ESLint の設定ファイルの形式が変わった

  • ESLint v8.21.0 (#16149) で FlatESLint が実装された
    • FlatESLint は新しい Primary Node.js API を表現するクラスで、このクラスが設定ファイルを “flat config” として扱う
  • ESLint v8.23.0 (#16235) で CLI が eslint.config.js を探すようになった
    • 2023/04/26 の時点で latest version が v8.39.0 なので、もう、使える 🔥
  • 古い書き方は v9 で非推奨になる (ref)

Blog を読んでみる

“flat config” 関する ESLint のブログがあったので、メモを残しておく。

Part 1: 背景

ref: Part 1: Background

  • ESLint が初めてリリースされた当初はシンプルだった
    • .eslintrc ファイルでルールの有効/無効を制御する
    • 特定のディレクトリのルールを簡単に上書きする (コンフィグカスケード)
      • リント対象のファイルと同じディレクトリにある.eslintrc ファイルを探す
      • 次にディレクトリ階層を上がってルートに到達するまで、途中で見つかったすべての.eslintrc ファイルから設定をマージする
  • 現状の構成システムは複雑
  • 簡単にするための新しい構成システムを提案した

現状の構成システムは複雑

分かる…。 “extends” とか “overrides” とか “overrides 内の extends” とか “extends 先の overrides” とか…最終的なリントの振る舞いの把握が難しい…。

Incremental changes leading to maximum complexity

incremental approach によって改善を進めた (ため、複雑になってしまった)

  1. extends key で別の設定をインポート出来るようにした
  2. 自動的に個人の設定ファイル(~/.eslintrc)を探すようにした
  3. .eslintrc に加えて、複数のファイル形式(.eslintrc.json, .eslintrc.yml, .eslintrc.yaml, .eslintrc.js)もサポートした
  4. Shareable configs and dependencies
    • ちゃんと読み取れなかったけれど、ESLint 内部で行っている依存関係の解決 (plugins: ["react"] みたいに文字列で入力したもの?) と npm の peerDeps 周りの問題かな…?
  5. 把握しきれないコンフィグカスケードによる設定の上書き対策のために、root key を追加した
  6. glob ベースで設定を上書きするために overrides key を追加した
  7. overrides 内で extends key を使えるようにした

複数のファイル形式

「どの形式で設定ファイルを書いても、設定値は js object に変換して ESLint のコア実装の引数になるから、設定ファイルの形式とコア実装に依存関係はない」と勝手に想像していたけれど、現実は複雑だったみたいだ…。

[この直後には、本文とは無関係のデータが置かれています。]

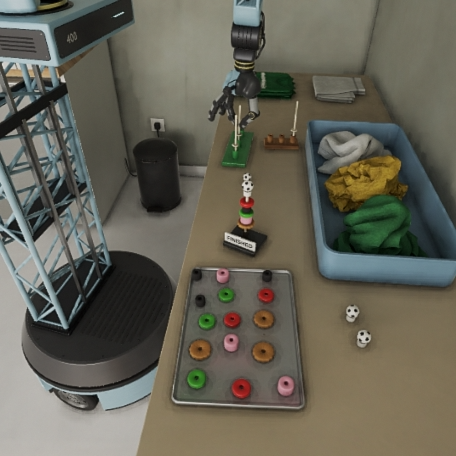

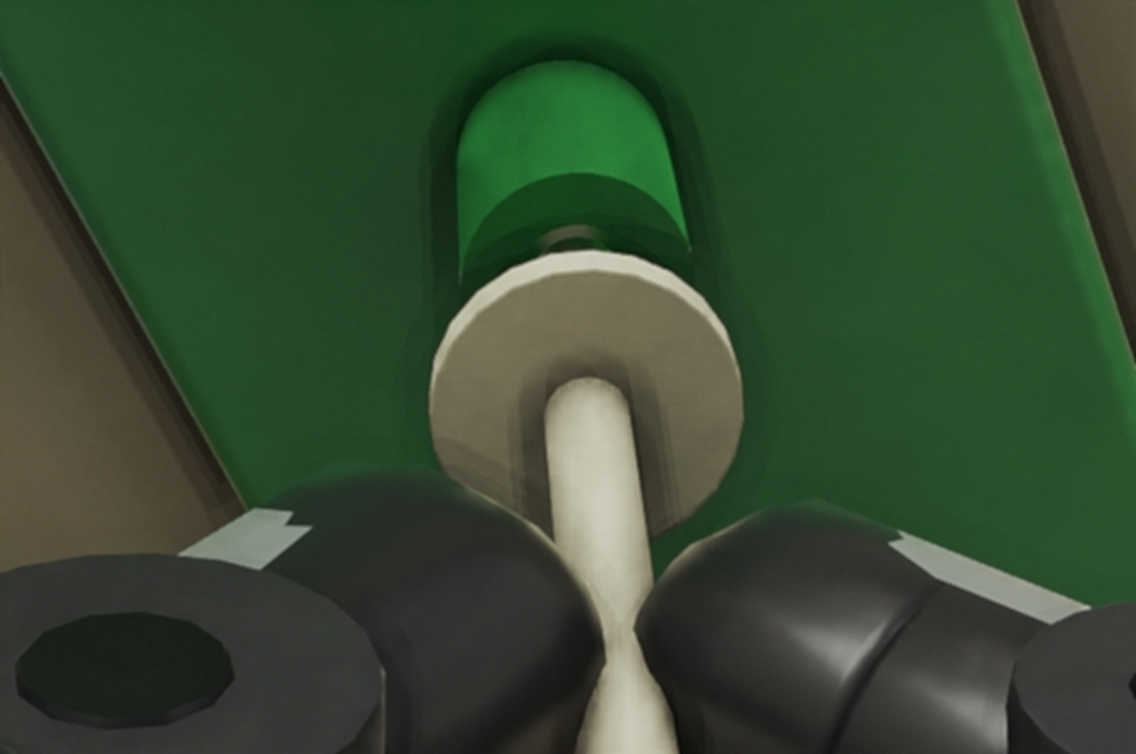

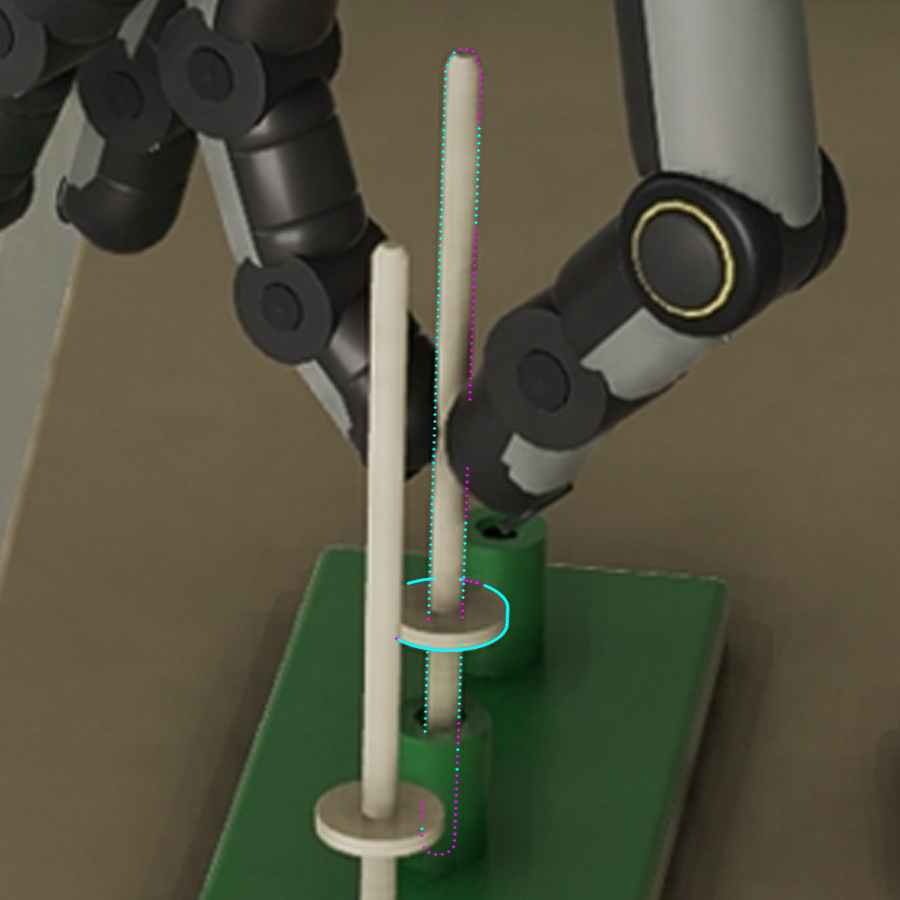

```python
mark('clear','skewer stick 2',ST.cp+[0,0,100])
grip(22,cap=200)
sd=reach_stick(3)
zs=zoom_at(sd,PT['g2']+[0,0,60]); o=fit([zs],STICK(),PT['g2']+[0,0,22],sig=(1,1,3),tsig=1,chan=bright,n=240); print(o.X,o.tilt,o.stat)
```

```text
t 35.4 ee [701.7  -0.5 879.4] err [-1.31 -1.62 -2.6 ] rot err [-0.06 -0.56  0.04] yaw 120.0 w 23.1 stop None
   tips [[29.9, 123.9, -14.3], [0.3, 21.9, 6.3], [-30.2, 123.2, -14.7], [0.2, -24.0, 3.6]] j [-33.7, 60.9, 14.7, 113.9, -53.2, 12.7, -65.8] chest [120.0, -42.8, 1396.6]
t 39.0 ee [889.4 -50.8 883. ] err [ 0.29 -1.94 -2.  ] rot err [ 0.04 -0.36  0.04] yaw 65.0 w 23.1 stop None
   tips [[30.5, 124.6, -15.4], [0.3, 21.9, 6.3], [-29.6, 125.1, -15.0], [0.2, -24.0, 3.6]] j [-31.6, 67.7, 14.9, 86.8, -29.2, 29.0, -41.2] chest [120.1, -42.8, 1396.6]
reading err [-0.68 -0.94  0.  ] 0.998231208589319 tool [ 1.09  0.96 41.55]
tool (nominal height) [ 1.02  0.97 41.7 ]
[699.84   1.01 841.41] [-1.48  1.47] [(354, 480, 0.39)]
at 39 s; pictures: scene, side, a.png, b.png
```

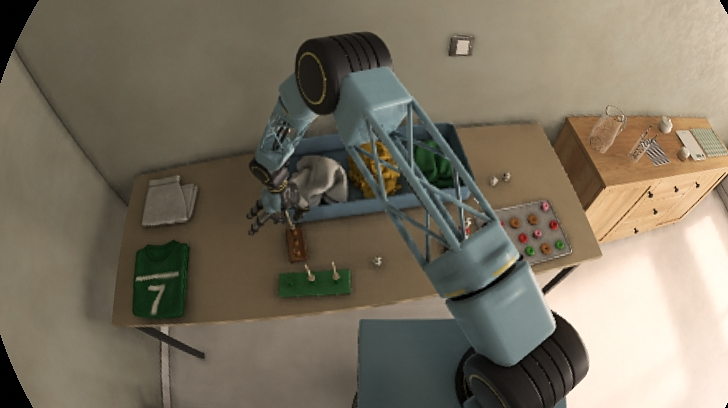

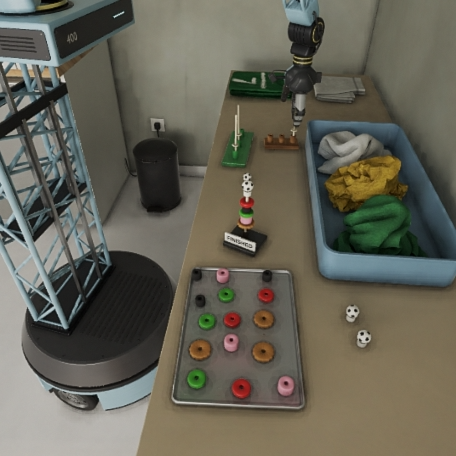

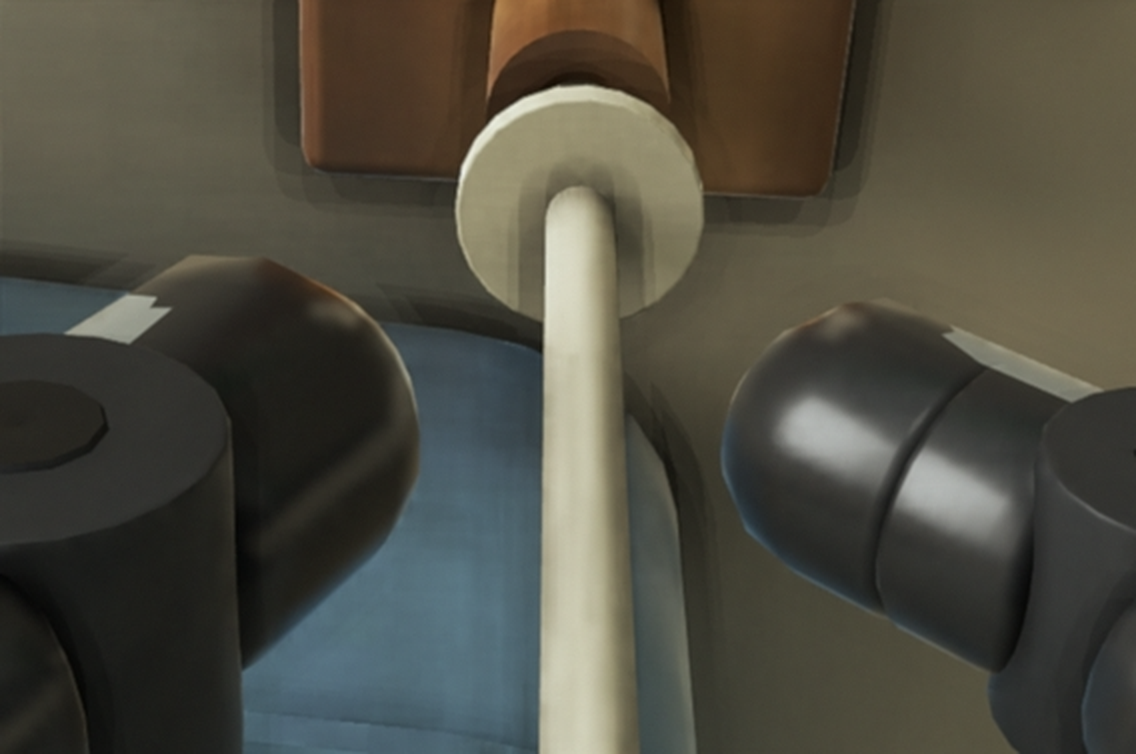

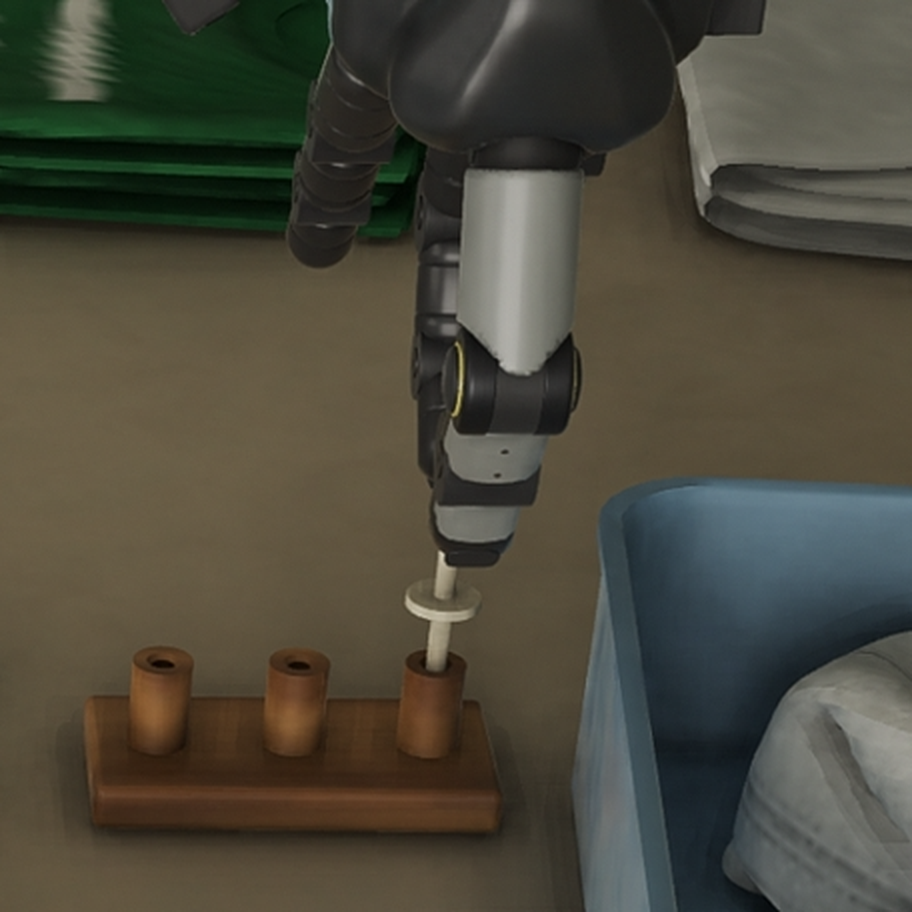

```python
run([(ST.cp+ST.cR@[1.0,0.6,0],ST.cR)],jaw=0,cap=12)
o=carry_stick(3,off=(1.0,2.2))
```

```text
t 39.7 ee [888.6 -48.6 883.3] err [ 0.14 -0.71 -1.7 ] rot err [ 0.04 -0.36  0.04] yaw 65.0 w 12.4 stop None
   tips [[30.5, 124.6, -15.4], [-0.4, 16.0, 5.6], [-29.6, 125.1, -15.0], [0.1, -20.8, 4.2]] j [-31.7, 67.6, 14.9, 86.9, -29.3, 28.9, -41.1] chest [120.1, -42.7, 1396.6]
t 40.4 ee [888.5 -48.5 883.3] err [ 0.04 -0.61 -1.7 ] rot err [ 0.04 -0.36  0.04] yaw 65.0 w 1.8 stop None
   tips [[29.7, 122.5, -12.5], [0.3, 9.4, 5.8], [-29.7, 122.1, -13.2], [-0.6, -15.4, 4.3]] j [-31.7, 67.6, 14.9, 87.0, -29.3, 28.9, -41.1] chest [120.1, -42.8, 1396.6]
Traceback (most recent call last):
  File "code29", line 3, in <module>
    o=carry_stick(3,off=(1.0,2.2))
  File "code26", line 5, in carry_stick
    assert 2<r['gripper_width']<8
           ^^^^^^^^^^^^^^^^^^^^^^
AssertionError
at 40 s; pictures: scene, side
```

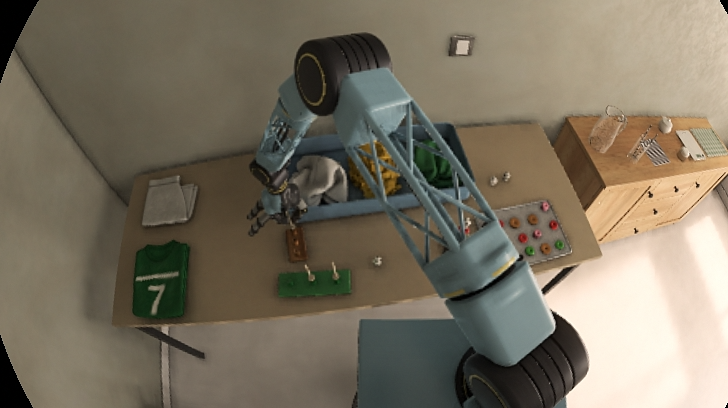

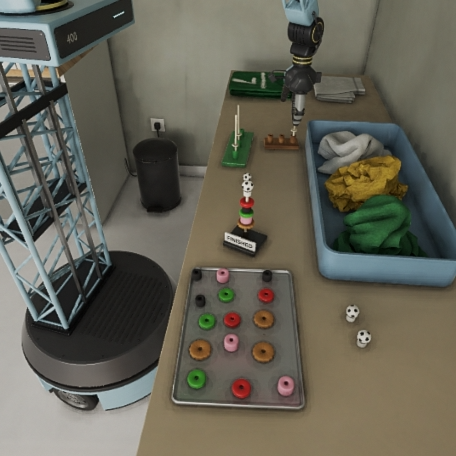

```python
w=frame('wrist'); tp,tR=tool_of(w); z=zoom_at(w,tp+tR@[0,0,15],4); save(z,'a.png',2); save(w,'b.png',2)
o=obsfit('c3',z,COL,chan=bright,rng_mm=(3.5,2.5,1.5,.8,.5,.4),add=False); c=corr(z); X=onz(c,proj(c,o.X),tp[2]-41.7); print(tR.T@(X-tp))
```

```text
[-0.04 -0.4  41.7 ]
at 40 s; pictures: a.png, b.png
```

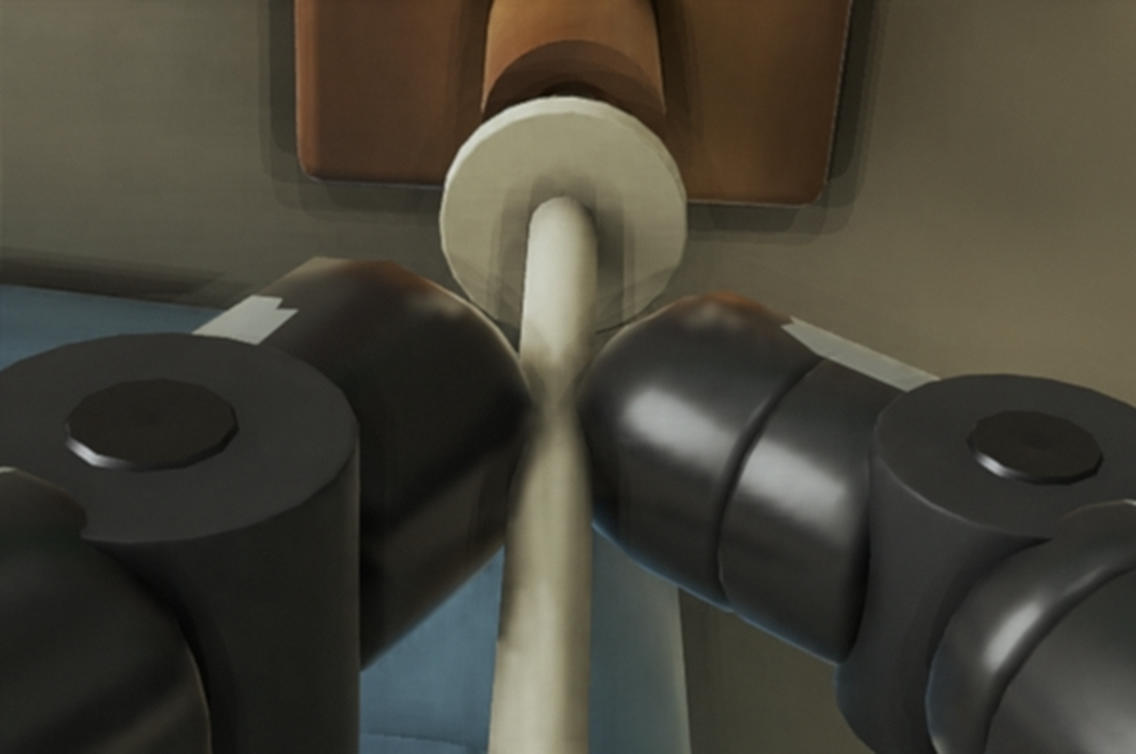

glob ベースで設定を上書きするために overrides key を追加した

今まであまり深く考えていなかったため、「複数の .eslintrc によるカスケード」と「overrides によるカスケード」が混在したリポジトリを作っていたことを思い出した。 そして、ちゃんと期待通りルール設定になっているかが自信無くなってきた…。 それぞれに対応する ESLint のモチベーションが同じならば、せめて、どちらかに統一して使用するべきだったな…。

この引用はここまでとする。